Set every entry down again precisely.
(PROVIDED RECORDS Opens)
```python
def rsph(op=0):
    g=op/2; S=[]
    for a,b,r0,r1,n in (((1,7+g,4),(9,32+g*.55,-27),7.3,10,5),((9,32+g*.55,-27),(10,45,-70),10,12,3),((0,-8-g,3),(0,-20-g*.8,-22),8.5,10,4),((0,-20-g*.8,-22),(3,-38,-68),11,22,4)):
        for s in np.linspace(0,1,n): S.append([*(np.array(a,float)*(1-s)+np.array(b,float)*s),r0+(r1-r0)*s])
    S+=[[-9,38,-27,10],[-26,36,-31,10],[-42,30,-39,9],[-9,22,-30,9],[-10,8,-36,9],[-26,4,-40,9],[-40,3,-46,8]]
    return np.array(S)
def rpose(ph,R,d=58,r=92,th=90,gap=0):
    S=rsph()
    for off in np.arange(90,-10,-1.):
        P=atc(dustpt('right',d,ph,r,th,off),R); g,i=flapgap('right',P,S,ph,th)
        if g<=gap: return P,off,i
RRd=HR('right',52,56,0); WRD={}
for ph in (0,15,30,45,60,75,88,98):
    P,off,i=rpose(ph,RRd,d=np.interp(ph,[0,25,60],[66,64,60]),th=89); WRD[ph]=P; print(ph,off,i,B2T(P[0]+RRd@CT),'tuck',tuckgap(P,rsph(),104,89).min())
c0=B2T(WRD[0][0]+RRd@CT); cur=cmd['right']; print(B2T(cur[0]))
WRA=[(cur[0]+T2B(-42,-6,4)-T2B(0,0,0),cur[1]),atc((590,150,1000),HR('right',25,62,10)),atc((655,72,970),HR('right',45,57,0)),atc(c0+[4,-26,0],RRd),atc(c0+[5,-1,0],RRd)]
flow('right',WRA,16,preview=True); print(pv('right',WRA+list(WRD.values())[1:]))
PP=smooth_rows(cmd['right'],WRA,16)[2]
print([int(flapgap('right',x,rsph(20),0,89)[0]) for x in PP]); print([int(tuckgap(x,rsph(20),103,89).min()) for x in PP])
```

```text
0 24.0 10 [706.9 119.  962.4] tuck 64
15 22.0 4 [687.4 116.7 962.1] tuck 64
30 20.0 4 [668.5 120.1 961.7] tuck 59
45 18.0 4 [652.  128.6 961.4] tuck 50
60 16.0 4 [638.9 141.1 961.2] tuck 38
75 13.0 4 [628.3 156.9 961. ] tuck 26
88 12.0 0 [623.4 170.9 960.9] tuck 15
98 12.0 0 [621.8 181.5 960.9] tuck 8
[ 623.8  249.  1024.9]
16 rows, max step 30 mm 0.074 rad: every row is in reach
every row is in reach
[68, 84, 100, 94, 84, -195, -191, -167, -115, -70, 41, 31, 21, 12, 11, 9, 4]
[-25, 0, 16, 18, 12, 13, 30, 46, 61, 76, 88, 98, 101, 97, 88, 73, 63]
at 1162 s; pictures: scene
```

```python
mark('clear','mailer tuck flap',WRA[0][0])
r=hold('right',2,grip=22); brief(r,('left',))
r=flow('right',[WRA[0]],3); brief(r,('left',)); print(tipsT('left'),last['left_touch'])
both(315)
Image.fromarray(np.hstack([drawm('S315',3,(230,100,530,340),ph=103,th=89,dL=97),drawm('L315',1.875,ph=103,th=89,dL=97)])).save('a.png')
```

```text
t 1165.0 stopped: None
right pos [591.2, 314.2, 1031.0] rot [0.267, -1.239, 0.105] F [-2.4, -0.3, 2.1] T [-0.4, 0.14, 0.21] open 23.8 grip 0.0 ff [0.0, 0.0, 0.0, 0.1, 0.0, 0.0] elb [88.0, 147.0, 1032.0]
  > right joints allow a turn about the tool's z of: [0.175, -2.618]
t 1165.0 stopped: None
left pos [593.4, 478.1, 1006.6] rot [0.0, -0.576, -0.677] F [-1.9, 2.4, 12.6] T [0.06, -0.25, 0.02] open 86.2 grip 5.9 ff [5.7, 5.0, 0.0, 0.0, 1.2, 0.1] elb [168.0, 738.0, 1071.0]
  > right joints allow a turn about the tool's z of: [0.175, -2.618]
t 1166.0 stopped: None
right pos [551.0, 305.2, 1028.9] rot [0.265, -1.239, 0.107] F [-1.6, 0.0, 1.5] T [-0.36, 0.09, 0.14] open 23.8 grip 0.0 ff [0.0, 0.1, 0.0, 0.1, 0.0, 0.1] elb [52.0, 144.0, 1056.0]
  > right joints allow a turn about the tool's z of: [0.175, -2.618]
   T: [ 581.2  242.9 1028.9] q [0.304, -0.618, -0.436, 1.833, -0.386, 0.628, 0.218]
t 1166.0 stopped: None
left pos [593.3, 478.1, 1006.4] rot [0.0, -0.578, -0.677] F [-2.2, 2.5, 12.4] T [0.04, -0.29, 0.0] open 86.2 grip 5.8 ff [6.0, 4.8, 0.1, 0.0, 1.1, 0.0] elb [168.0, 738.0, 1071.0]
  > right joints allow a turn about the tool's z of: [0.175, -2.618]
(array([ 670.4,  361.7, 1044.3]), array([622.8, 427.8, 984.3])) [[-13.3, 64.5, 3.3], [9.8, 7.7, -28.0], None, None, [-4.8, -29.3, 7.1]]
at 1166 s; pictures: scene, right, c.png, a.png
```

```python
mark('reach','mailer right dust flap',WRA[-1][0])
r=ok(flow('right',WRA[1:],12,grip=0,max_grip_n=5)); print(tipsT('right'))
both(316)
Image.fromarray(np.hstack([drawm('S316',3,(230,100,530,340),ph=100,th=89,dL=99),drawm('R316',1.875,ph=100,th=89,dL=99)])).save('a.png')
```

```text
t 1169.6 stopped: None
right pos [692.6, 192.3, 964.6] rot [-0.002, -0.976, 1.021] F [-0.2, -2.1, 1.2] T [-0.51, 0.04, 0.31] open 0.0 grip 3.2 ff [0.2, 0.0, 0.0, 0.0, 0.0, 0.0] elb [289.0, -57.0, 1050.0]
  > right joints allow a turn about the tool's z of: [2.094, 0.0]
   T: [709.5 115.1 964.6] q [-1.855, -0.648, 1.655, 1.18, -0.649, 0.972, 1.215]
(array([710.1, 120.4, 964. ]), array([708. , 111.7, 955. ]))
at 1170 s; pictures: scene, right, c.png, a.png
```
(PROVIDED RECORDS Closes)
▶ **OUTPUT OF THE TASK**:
```python
def rsph(op=0):
    g=op/2; S=[]
    for a,b,r0,r1,n in (((1,7+g,4),(9,32+g*.55,-27),7.3,10,5),((9,32+g*.55,-27),(10,45,-70),10,12,3),((0,-8-g,3),(0,-20-g*.8,-22),8.5,10,4),((0,-20-g*.8,-22),(3,-38,-68),11,22,4)):
        for s in np.linspace(0,1,n): S.append([*(np.array(a,float)*(1-s)+np.array(b,float)*s),r0+(r1-r0)*s])
    S+=[[-9,38,-27,10],[-26,36,-31,10],[-42,30,-39,9],[-9,22,-30,9],[-10,8,-36,9],[-26,4,-40,9],[-40,3,-46,8]]
    return np.array(S)
def rpose(ph,R,d=58,r=92,th=90,gap=0):
    S=rsph()
    for off in np.arange(90,-10,-1.):
        P=atc(dustpt('right',d,ph,r,th,off),R); g,i=flapgap('right',P,S,ph,th)
        if g<=gap: return P,off,i
RRd=HR('right',52,56,0); WRD={}
for ph in (0,15,30,45,60,75,88,98):
    P,off,i=rpose(ph,RRd,d=np.interp(ph,[0,25,60],[66,64,60]),th=89); WRD[ph]=P; print(ph,off,i,B2T(P[0]+RRd@CT),'tuck',tuckgap(P,rsph(),104,89).min())
c0=B2T(WRD[0][0]+RRd@CT); cur=cmd['right']; print(B2T(cur[0]))
WRA=[(cur[0]+T2B(-42,-6,4)-T2B(0,0,0),cur[1]),atc((590,150,1000),HR('right',25,62,10)),atc((655,72,970),HR('right',45,57,0)),atc(c0+[4,-26,0],RRd),atc(c0+[5,-1,0],RRd)]
flow('right',WRA,16,preview=True); print(pv('right',WRA+list(WRD.values())[1:]))
PP=smooth_rows(cmd['right'],WRA,16)[2]
print([int(flapgap('right',x,rsph(20),0,89)[0]) for x in PP]); print([int(tuckgap(x,rsph(20),103,89).min()) for x in PP])
```

```text
0 24.0 10 [706.9 119.  962.4] tuck 64
15 22.0 4 [687.4 116.7 962.1] tuck 64
30 20.0 4 [668.5 120.1 961.7] tuck 59
45 18.0 4 [652.  128.6 961.4] tuck 50
60 16.0 4 [638.9 141.1 961.2] tuck 38
75 13.0 4 [628.3 156.9 961. ] tuck 26
88 12.0 0 [623.4 170.9 960.9] tuck 15
98 12.0 0 [621.8 181.5 960.9] tuck 8
[ 623.8  249.  1024.9]
16 rows, max step 30 mm 0.074 rad: every row is in reach
every row is in reach
[68, 84, 100, 94, 84, -195, -191, -167, -115, -70, 41, 31, 21, 12, 11, 9, 4]
[-25, 0, 16, 18, 12, 13, 30, 46, 61, 76, 88, 98, 101, 97, 88, 73, 63]
at 1162 s; pictures: scene
```

```python
mark('clear','mailer tuck flap',WRA[0][0])
r=hold('right',2,grip=22); brief(r,('left',))
r=flow('right',[WRA[0]],3); brief(r,('left',)); print(tipsT('left'),last['left_touch'])
both(315)
Image.fromarray(np.hstack([drawm('S315',3,(230,100,530,340),ph=103,th=89,dL=97),drawm('L315',1.875,ph=103,th=89,dL=97)])).save('a.png')
```

```text
t 1165.0 stopped: None
right pos [591.2, 314.2, 1031.0] rot [0.267, -1.239, 0.105] F [-2.4, -0.3, 2.1] T [-0.4, 0.14, 0.21] open 23.8 grip 0.0 ff [0.0, 0.0, 0.0, 0.1, 0.0, 0.0] elb [88.0, 147.0, 1032.0]
  > right joints allow a turn about the tool's z of: [0.175, -2.618]
t 1165.0 stopped: None
left pos [593.4, 478.1, 1006.6] rot [0.0, -0.576, -0.677] F [-1.9, 2.4, 12.6] T [0.06, -0.25, 0.02] open 86.2 grip 5.9 ff [5.7, 5.0, 0.0, 0.0, 1.2, 0.1] elb [168.0, 738.0, 1071.0]
  > right joints allow a turn about the tool's z of: [0.175, -2.618]
t 1166.0 stopped: None
right pos [551.0, 305.2, 1028.9] rot [0.265, -1.239, 0.107] F [-1.6, 0.0, 1.5] T [-0.36, 0.09, 0.14] open 23.8 grip 0.0 ff [0.0, 0.1, 0.0, 0.1, 0.0, 0.1] elb [52.0, 144.0, 1056.0]
  > right joints allow a turn about the tool's z of: [0.175, -2.618]
   T: [ 581.2  242.9 1028.9] q [0.304, -0.618, -0.436, 1.833, -0.386, 0.628, 0.218]
t 1166.0 stopped: None
left pos [593.3, 478.1, 1006.4] rot [0.0, -0.578, -0.677] F [-2.2, 2.5, 12.4] T [0.04, -0.29, 0.0] open 86.2 grip 5.8 ff [6.0, 4.8, 0.1, 0.0, 1.1, 0.0] elb [168.0, 738.0, 1071.0]
  > right joints allow a turn about the tool's z of: [0.175, -2.618]
(array([ 670.4,  361.7, 1044.3]), array([622.8, 427.8, 984.3])) [[-13.3, 64.5, 3.3], [9.8, 7.7, -28.0], None, None, [-4.8, -29.3, 7.1]]
at 1166 s; pictures: scene, right, c.png, a.png
```

```python
mark('reach','mailer right dust flap',WRA[-1][0])
r=ok(flow('right',WRA[1:],12,grip=0,max_grip_n=5)); print(tipsT('right'))
both(316)
Image.fromarray(np.hstack([drawm('S316',3,(230,100,530,340),ph=100,th=89,dL=99),drawm('R316',1.875,ph=100,th=89,dL=99)])).save('a.png')
```

```text
t 1169.6 stopped: None
right pos [692.6, 192.3, 964.6] rot [-0.002, -0.976, 1.021] F [-0.2, -2.1, 1.2] T [-0.51, 0.04, 0.31] open 0.0 grip 3.2 ff [0.2, 0.0, 0.0, 0.0, 0.0, 0.0] elb [289.0, -57.0, 1050.0]
  > right joints allow a turn about the tool's z of: [2.094, 0.0]
   T: [709.5 115.1 964.6] q [-1.855, -0.648, 1.655, 1.18, -0.649, 0.972, 1.215]
(array([710.1, 120.4, 964. ]), array([708. , 111.7, 955. ]))
at 1170 s; pictures: scene, right, c.png, a.png
```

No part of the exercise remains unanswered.